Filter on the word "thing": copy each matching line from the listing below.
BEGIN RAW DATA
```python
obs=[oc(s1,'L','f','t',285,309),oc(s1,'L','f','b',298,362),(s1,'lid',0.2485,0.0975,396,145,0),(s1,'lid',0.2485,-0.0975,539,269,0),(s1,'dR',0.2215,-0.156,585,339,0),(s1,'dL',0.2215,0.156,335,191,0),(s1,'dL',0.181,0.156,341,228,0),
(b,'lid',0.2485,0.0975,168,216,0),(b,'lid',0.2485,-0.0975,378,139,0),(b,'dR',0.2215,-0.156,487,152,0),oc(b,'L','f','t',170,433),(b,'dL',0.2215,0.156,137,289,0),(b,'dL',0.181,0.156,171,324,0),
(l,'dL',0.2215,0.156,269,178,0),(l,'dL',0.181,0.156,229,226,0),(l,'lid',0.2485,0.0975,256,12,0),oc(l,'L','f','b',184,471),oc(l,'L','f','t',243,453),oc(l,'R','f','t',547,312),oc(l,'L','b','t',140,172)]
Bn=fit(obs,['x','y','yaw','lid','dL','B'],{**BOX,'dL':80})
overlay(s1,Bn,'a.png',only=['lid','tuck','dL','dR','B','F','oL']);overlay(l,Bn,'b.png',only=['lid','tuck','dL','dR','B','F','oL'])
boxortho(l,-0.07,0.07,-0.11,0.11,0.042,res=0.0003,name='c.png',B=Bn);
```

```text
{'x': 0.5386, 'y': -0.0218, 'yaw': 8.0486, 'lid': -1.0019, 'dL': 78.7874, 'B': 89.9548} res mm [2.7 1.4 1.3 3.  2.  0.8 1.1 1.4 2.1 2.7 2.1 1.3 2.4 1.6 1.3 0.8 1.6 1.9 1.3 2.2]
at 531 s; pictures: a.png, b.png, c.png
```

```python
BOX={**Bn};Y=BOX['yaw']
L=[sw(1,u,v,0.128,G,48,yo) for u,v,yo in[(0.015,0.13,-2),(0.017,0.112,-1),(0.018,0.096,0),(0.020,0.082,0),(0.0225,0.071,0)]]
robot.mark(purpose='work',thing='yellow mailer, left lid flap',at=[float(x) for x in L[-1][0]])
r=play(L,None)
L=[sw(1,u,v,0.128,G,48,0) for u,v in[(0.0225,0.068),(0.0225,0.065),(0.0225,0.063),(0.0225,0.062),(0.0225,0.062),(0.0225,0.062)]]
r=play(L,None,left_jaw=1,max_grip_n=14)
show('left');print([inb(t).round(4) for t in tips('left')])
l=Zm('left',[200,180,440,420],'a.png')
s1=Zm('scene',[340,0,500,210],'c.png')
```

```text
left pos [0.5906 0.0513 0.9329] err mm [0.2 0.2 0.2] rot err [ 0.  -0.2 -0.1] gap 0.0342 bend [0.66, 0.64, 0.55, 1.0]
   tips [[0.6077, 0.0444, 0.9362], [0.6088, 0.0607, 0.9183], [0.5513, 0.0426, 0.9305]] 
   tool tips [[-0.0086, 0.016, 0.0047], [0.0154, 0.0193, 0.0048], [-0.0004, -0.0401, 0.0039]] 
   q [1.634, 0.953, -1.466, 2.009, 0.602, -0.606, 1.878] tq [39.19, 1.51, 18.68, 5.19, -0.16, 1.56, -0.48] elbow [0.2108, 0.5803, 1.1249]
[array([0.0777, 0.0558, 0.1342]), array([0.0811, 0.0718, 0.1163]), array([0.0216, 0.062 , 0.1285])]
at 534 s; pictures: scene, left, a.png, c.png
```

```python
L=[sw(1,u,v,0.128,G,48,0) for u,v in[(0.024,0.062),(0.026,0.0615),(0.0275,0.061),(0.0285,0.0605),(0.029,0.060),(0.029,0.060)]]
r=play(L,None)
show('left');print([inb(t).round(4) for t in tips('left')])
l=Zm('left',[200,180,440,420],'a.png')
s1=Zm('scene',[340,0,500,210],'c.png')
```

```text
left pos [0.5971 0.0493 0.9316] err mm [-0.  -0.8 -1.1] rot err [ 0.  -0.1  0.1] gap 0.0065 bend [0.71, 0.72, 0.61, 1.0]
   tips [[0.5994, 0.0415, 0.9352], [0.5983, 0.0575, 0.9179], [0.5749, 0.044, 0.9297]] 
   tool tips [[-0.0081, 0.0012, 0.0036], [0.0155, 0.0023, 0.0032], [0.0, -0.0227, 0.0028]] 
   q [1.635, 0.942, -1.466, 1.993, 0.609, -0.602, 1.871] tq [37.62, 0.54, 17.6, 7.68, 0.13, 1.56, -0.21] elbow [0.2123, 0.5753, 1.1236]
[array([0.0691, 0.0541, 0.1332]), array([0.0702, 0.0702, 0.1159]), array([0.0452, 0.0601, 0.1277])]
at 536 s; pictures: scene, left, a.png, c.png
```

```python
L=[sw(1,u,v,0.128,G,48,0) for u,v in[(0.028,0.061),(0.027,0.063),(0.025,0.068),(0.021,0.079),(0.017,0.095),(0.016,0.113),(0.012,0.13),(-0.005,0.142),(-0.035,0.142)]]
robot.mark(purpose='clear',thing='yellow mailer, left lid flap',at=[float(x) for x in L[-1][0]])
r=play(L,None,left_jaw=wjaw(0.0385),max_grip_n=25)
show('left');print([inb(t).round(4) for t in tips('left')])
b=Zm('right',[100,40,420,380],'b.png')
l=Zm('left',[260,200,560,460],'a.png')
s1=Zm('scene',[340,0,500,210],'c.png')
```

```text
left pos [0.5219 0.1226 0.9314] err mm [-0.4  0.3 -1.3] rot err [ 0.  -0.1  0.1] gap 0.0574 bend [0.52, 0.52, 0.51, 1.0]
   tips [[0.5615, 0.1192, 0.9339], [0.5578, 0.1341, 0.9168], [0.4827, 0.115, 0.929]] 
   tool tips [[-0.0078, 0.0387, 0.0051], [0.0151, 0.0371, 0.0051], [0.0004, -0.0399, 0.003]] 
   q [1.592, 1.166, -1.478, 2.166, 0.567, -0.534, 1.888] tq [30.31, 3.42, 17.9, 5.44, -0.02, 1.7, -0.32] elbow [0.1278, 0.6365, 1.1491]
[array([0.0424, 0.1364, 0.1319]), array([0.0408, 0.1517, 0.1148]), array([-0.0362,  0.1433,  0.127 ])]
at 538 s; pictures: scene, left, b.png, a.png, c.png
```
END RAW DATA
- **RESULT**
robot.mark(purpose='work',thing='yellow mailer, left lid flap',at=[float(x) for x in L[-1][0]])
robot.mark(purpose='clear',thing='yellow mailer, left lid flap',at=[float(x) for x in L[-1][0]])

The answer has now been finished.